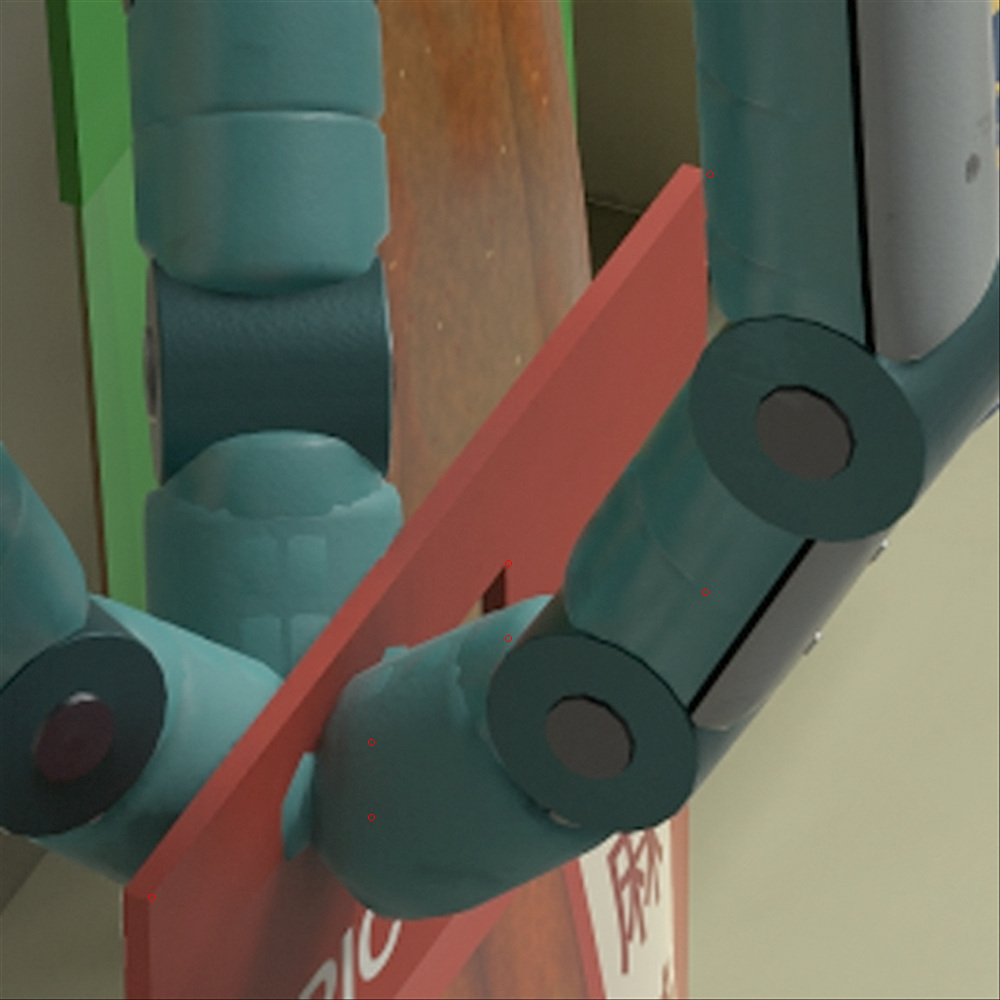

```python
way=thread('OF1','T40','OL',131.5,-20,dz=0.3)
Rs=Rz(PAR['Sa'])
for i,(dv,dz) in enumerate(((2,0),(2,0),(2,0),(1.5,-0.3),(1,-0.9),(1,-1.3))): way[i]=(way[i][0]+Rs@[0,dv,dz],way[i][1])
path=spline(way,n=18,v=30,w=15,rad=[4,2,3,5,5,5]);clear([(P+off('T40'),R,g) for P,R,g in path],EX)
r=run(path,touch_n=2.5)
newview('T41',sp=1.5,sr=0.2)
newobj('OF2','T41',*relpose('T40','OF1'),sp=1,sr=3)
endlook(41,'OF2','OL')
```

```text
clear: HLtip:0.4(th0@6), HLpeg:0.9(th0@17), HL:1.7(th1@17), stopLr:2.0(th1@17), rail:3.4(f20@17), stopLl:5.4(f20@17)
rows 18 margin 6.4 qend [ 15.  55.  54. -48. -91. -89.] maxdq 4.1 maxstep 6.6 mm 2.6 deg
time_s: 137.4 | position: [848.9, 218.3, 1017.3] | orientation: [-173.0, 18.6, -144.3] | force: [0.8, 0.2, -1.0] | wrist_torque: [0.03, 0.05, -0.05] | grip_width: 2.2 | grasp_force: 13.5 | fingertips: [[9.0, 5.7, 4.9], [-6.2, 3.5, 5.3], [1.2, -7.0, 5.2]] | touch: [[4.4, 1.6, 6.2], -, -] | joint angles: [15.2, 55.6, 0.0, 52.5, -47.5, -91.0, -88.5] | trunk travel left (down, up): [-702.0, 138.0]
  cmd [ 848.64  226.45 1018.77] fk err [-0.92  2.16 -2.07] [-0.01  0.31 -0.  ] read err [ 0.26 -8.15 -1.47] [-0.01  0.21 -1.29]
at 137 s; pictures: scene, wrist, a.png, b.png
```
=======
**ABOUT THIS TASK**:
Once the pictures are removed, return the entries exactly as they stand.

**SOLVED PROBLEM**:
```python
way=thread('OF1','T40','OL',131.5,-20,dz=0.3)
Rs=Rz(PAR['Sa'])
for i,(dv,dz) in enumerate(((2,0),(2,0),(2,0),(1.5,-0.3),(1,-0.9),(1,-1.3))): way[i]=(way[i][0]+Rs@[0,dv,dz],way[i][1])
path=spline(way,n=18,v=30,w=15,rad=[4,2,3,5,5,5]);clear([(P+off('T40'),R,g) for P,R,g in path],EX)
r=run(path,touch_n=2.5)
newview('T41',sp=1.5,sr=0.2)
newobj('OF2','T41',*relpose('T40','OF1'),sp=1,sr=3)
endlook(41,'OF2','OL')
```

```text
clear: HLtip:0.4(th0@6), HLpeg:0.9(th0@17), HL:1.7(th1@17), stopLr:2.0(th1@17), rail:3.4(f20@17), stopLl:5.4(f20@17)
rows 18 margin 6.4 qend [ 15.  55.  54. -48. -91. -89.] maxdq 4.1 maxstep 6.6 mm 2.6 deg
time_s: 137.4 | position: [848.9, 218.3, 1017.3] | orientation: [-173.0, 18.6, -144.3] | force: [0.8, 0.2, -1.0] | wrist_torque: [0.03, 0.05, -0.05] | grip_width: 2.2 | grasp_force: 13.5 | fingertips: [[9.0, 5.7, 4.9], [-6.2, 3.5, 5.3], [1.2, -7.0, 5.2]] | touch: [[4.4, 1.6, 6.2], -, -] | joint angles: [15.2, 55.6, 0.0, 52.5, -47.5, -91.0, -88.5] | trunk travel left (down, up): [-702.0, 138.0]
  cmd [ 848.64  226.45 1018.77] fk err [-0.92  2.16 -2.07] [-0.01  0.31 -0.  ] read err [ 0.26 -8.15 -1.47] [-0.01  0.21 -1.29]
at 137 s; pictures: scene, wrist, a.png, b.png
```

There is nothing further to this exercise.